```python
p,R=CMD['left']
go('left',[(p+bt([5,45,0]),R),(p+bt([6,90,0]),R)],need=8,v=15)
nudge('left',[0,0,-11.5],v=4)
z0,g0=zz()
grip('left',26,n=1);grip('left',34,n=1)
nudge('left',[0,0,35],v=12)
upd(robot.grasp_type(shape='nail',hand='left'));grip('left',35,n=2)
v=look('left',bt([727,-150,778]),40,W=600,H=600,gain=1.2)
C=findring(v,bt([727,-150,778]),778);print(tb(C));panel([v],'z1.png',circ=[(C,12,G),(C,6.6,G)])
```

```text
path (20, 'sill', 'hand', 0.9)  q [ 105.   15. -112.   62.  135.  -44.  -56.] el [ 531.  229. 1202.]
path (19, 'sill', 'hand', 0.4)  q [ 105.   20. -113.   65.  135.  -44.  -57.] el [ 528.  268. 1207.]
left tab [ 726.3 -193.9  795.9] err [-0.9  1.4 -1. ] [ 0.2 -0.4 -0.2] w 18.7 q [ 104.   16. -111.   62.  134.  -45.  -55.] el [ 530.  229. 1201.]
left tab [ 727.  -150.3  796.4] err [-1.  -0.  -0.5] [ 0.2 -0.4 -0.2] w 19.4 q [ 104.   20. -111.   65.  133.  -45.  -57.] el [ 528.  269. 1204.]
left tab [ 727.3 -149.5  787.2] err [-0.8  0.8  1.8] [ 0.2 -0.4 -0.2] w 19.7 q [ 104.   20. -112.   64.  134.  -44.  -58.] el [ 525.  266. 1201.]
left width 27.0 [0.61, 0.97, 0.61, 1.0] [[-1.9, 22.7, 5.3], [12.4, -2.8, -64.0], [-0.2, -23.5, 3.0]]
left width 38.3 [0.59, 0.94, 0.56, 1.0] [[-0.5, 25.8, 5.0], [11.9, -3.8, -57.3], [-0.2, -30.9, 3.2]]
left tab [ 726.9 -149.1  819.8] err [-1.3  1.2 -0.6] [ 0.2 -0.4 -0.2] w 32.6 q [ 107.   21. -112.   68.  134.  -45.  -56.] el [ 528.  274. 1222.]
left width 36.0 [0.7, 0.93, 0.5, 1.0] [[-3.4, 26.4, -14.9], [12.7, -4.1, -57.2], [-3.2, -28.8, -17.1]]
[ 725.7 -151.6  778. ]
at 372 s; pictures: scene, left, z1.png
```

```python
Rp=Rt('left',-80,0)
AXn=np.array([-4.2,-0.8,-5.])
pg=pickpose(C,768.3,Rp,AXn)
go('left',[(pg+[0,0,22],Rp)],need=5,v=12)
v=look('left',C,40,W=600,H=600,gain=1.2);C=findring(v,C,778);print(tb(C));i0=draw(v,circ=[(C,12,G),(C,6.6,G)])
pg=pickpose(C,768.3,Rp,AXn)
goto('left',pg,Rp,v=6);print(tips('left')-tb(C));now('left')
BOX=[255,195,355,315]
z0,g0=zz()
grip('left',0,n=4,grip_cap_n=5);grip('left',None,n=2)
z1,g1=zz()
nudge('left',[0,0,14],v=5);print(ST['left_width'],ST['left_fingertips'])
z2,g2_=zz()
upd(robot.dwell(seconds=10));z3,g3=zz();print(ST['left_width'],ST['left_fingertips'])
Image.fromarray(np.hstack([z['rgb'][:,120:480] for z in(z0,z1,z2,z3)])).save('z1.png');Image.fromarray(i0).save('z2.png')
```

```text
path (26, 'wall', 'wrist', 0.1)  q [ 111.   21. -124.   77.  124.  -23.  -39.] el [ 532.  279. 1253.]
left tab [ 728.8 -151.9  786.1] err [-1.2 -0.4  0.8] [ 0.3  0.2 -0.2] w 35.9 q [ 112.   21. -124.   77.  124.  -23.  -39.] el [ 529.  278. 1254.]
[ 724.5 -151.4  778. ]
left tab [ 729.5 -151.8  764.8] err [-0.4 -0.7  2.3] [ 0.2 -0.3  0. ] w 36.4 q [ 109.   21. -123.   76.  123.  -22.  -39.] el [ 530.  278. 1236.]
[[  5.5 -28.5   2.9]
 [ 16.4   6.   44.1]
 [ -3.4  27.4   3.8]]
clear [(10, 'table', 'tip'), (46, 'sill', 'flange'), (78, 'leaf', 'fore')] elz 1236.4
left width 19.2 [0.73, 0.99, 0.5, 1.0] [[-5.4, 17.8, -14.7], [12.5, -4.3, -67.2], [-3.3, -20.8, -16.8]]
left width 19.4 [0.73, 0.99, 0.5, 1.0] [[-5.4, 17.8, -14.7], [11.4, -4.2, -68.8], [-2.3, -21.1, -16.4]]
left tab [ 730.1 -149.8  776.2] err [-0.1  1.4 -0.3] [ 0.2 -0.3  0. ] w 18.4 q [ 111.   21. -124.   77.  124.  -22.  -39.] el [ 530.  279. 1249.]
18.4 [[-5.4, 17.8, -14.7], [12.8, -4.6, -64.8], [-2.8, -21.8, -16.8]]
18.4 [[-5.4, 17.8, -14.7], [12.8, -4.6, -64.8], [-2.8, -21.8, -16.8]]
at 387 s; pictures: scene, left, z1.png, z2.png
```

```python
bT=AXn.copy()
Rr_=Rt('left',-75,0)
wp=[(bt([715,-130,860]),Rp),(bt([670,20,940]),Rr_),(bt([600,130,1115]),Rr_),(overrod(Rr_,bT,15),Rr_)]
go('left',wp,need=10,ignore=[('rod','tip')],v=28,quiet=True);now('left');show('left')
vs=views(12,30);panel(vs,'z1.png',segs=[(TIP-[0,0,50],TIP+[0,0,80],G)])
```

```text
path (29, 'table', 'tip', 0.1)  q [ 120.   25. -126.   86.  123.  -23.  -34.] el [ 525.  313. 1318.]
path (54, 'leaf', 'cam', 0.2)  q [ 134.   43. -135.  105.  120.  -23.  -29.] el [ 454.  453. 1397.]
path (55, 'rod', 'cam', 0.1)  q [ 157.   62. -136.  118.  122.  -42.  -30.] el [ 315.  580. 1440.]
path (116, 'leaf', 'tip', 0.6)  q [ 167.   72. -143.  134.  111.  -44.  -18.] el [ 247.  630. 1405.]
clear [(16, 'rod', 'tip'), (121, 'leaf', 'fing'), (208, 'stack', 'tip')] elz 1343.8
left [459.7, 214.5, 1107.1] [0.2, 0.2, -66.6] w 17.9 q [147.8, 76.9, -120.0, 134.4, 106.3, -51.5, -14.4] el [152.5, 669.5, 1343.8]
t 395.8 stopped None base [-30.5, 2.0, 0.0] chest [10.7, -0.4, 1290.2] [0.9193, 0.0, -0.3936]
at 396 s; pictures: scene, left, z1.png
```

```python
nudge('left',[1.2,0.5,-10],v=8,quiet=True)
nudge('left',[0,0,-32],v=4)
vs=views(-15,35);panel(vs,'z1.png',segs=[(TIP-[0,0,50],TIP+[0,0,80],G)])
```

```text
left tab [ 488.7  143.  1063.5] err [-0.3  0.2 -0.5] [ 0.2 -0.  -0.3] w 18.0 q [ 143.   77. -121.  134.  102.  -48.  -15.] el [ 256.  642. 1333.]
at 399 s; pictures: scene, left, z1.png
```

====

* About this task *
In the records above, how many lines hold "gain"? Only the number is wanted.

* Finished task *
2